Silently berating himself for insulting the professor’s livelihood, Blake tossed the tequila into his mouth and threw back his head to swallow. “That comment didn’t come out the way I intended,” he strained to say through a burning aftertaste.
“Actually teaching was a concession for me.” Not wanting a young drinker to show him up, the old man downed his tequila without the slightest cringe of his sunken cheeks.
“I always thought you were passionate about teaching,” Blake said thoughtfully.
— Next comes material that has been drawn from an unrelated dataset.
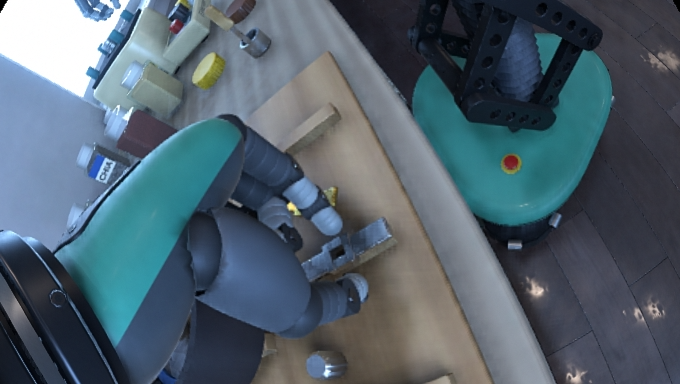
“I became passionate after the fact,” the professor said. “There are a few things about my past that I never shared with you, or anyone for that matter, besides Constance. Ghosts you can call them. Being a humble professor and subservient member of society kept them from haunting me. The advantage I have now is that ghosts can’t haunt a dead man, or a man who is ready to die.”
“Talking about them seems to invigorate you.”
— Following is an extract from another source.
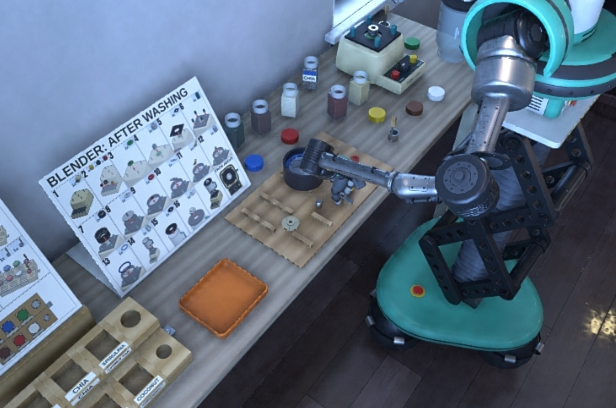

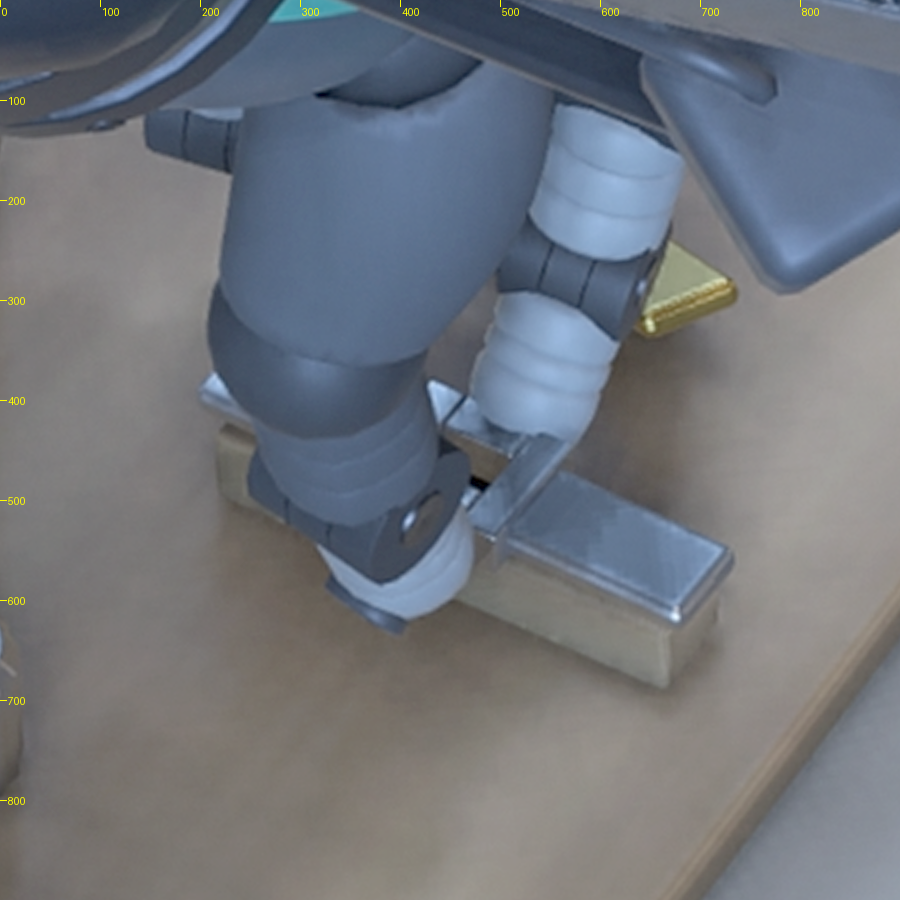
“That’s God’s doing. As I told you, he left me alone in the world for a reason. I also believe he kept you out of NASA for a reason. Instead of getting down on yourself, you need to find out what that reason is.”
“Something tells me you already know.”
“I have an option for you to consider. That’s all.”
“I’m wasting my days working out and lying in the sun,” Blake admitted. “I could use some options at this point.”
“There’s a project I’ve been working on since Constance passed. The timing is ripe for you to get involved. I think we can convince the department chairs to allow you to conduct an ad hoc field of study for your Ph.D. based on our research. I’ll see that your tuition is covered and you have money to live on, and maybe have some left over for a change.”
“This is a surprise.”
“The experience will also be crucial to your future plans. There’s no doubt that space exploration will become more privatized in your lifetime. The foreign space agencies are also working with American firms, planning shuttle programs far more advanced than NASA’s. This research will enable you to mold your future with these private companies. To hell with NASA and any regrets you might have about not becoming a doctor. I’m going to put you in control of your destiny.”
“Sounds like you have it all planned.”
“Just some ideas … with tremendous potential.”
“What’s the topic?”
“Gravitational-based propulsion systems. I’m going to teach you to build your own spaceship.”
“Where’d all this come from?”
“My very distant past.”
Blake took a moment to comprehend everything the professor had just dropped on him. “On the surface you make it sound too simple to pass up.”
“The topic has a few drawbacks,” the professor admitted.
“Like what?”
“Don’t worry about that now. Take a few days to mull over continuing your education. If it sits well with you, I’ll tell you more.” The professor was still waiting to hear from Special Agent Kendricks on the specifics of their deal, and that determined the extent he would include Blake in his work for Operation Patriot.